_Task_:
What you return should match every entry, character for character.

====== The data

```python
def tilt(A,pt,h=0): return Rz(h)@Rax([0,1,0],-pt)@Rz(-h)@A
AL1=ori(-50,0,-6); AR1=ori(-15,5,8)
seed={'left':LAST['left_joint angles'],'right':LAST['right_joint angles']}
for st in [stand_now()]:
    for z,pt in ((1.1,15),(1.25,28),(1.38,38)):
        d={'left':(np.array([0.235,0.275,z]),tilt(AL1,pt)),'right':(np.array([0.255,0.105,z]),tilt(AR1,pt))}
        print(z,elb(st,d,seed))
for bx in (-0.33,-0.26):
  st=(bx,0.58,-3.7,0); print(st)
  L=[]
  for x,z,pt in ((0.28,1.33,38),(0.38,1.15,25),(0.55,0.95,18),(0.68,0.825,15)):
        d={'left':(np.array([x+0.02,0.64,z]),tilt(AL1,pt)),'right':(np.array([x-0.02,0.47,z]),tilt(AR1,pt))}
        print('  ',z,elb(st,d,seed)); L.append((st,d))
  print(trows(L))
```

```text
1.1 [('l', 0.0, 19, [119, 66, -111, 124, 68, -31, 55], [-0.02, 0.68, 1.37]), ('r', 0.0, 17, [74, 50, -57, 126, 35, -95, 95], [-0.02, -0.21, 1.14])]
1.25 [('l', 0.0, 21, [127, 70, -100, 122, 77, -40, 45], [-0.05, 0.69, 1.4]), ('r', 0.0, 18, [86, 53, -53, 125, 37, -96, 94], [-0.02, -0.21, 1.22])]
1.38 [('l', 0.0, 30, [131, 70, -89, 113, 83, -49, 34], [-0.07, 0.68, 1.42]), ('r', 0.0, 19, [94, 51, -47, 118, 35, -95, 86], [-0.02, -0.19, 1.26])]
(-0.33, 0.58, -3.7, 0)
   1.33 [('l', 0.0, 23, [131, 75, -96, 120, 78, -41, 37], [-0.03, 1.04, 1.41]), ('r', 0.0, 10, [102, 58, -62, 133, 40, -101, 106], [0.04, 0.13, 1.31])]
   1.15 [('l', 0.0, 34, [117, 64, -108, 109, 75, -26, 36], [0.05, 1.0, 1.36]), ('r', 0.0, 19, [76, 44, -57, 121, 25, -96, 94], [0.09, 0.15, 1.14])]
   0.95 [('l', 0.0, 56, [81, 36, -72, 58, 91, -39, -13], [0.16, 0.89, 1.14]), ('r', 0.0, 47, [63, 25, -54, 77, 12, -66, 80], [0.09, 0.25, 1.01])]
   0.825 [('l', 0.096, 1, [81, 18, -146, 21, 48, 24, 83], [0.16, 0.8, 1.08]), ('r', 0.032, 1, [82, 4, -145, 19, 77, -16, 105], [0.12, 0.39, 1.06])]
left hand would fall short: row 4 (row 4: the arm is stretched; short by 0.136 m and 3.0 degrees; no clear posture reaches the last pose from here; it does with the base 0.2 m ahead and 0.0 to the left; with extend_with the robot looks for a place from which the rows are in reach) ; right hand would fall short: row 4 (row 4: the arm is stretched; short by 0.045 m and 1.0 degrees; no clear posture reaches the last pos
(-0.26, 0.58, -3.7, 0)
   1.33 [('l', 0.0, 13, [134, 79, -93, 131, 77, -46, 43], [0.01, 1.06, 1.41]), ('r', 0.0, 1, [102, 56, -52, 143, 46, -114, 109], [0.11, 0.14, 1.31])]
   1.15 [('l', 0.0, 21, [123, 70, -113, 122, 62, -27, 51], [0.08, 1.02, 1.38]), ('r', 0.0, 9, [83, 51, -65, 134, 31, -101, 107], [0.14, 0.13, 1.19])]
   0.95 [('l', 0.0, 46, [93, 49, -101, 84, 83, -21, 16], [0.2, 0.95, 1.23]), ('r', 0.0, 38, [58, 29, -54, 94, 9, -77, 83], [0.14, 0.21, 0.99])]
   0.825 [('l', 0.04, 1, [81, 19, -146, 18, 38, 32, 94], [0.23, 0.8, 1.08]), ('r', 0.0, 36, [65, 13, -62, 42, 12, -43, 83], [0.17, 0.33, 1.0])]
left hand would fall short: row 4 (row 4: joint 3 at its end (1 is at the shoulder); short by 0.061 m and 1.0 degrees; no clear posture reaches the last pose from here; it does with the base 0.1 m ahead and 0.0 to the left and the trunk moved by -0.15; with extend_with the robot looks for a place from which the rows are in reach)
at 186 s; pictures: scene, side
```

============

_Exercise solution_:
```python
def tilt(A,pt,h=0): return Rz(h)@Rax([0,1,0],-pt)@Rz(-h)@A
AL1=ori(-50,0,-6); AR1=ori(-15,5,8)
seed={'left':LAST['left_joint angles'],'right':LAST['right_joint angles']}
for st in [stand_now()]:
    for z,pt in ((1.1,15),(1.25,28),(1.38,38)):
        d={'left':(np.array([0.235,0.275,z]),tilt(AL1,pt)),'right':(np.array([0.255,0.105,z]),tilt(AR1,pt))}
        print(z,elb(st,d,seed))
for bx in (-0.33,-0.26):
  st=(bx,0.58,-3.7,0); print(st)
  L=[]
  for x,z,pt in ((0.28,1.33,38),(0.38,1.15,25),(0.55,0.95,18),(0.68,0.825,15)):
        d={'left':(np.array([x+0.02,0.64,z]),tilt(AL1,pt)),'right':(np.array([x-0.02,0.47,z]),tilt(AR1,pt))}
        print('  ',z,elb(st,d,seed)); L.append((st,d))
  print(trows(L))
```

```text
1.1 [('l', 0.0, 19, [119, 66, -111, 124, 68, -31, 55], [-0.02, 0.68, 1.37]), ('r', 0.0, 17, [74, 50, -57, 126, 35, -95, 95], [-0.02, -0.21, 1.14])]
1.25 [('l', 0.0, 21, [127, 70, -100, 122, 77, -40, 45], [-0.05, 0.69, 1.4]), ('r', 0.0, 18, [86, 53, -53, 125, 37, -96, 94], [-0.02, -0.21, 1.22])]
1.38 [('l', 0.0, 30, [131, 70, -89, 113, 83, -49, 34], [-0.07, 0.68, 1.42]), ('r', 0.0, 19, [94, 51, -47, 118, 35, -95, 86], [-0.02, -0.19, 1.26])]
(-0.33, 0.58, -3.7, 0)
   1.33 [('l', 0.0, 23, [131, 75, -96, 120, 78, -41, 37], [-0.03, 1.04, 1.41]), ('r', 0.0, 10, [102, 58, -62, 133, 40, -101, 106], [0.04, 0.13, 1.31])]
   1.15 [('l', 0.0, 34, [117, 64, -108, 109, 75, -26, 36], [0.05, 1.0, 1.36]), ('r', 0.0, 19, [76, 44, -57, 121, 25, -96, 94], [0.09, 0.15, 1.14])]
   0.95 [('l', 0.0, 56, [81, 36, -72, 58, 91, -39, -13], [0.16, 0.89, 1.14]), ('r', 0.0, 47, [63, 25, -54, 77, 12, -66, 80], [0.09, 0.25, 1.01])]
   0.825 [('l', 0.096, 1, [81, 18, -146, 21, 48, 24, 83], [0.16, 0.8, 1.08]), ('r', 0.032, 1, [82, 4, -145, 19, 77, -16, 105], [0.12, 0.39, 1.06])]
left hand would fall short: row 4 (row 4: the arm is stretched; short by 0.136 m and 3.0 degrees; no clear posture reaches the last pose from here; it does with the base 0.2 m ahead and 0.0 to the left; with extend_with the robot looks for a place from which the rows are in reach) ; right hand would fall short: row 4 (row 4: the arm is stretched; short by 0.045 m and 1.0 degrees; no clear posture reaches the last pos
(-0.26, 0.58, -3.7, 0)
   1.33 [('l', 0.0, 13, [134, 79, -93, 131, 77, -46, 43], [0.01, 1.06, 1.41]), ('r', 0.0, 1, [102, 56, -52, 143, 46, -114, 109], [0.11, 0.14, 1.31])]
   1.15 [('l', 0.0, 21, [123, 70, -113, 122, 62, -27, 51], [0.08, 1.02, 1.38]), ('r', 0.0, 9, [83, 51, -65, 134, 31, -101, 107], [0.14, 0.13, 1.19])]
   0.95 [('l', 0.0, 46, [93, 49, -101, 84, 83, -21, 16], [0.2, 0.95, 1.23]), ('r', 0.0, 38, [58, 29, -54, 94, 9, -77, 83], [0.14, 0.21, 0.99])]
   0.825 [('l', 0.04, 1, [81, 19, -146, 18, 38, 32, 94], [0.23, 0.8, 1.08]), ('r', 0.0, 36, [65, 13, -62, 42, 12, -43, 83], [0.17, 0.33, 1.0])]
left hand would fall short: row 4 (row 4: joint 3 at its end (1 is at the shoulder); short by 0.061 m and 1.0 degrees; no clear posture reaches the last pose from here; it does with the base 0.1 m ahead and 0.0 to the left and the trunk moved by -0.15; with extend_with the robot looks for a place from which the rows are in reach)
at 186 s; pictures: scene, side
```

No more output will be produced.